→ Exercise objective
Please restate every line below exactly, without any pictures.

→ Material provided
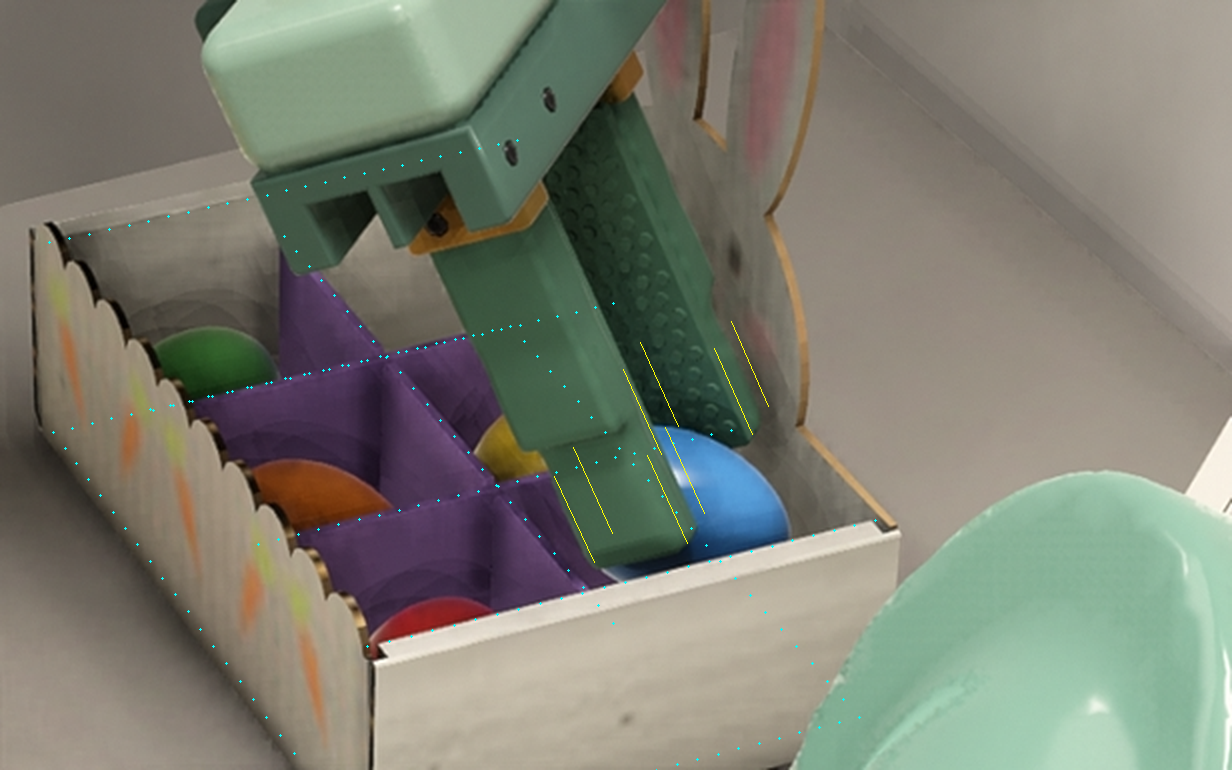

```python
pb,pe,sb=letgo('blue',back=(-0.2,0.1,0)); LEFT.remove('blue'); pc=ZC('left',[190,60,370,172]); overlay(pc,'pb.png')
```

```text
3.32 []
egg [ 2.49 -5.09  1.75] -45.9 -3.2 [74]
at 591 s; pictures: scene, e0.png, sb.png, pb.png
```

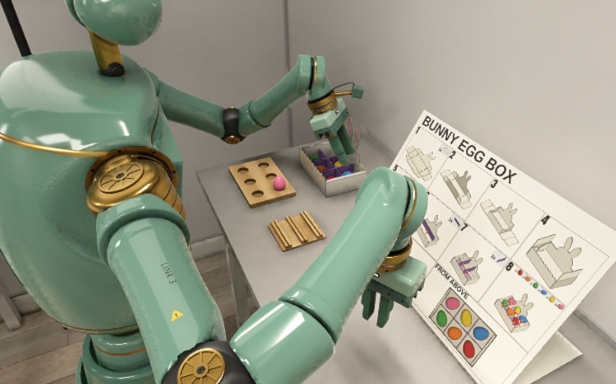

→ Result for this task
```python
pb,pe,sb=letgo('blue',back=(-0.2,0.1,0)); LEFT.remove('blue'); pc=ZC('left',[190,60,370,172]); overlay(pc,'pb.png')
```

```text
3.32 []
egg [ 2.49 -5.09  1.75] -45.9 -3.2 [74]
at 591 s; pictures: scene, e0.png, sb.png, pb.png
```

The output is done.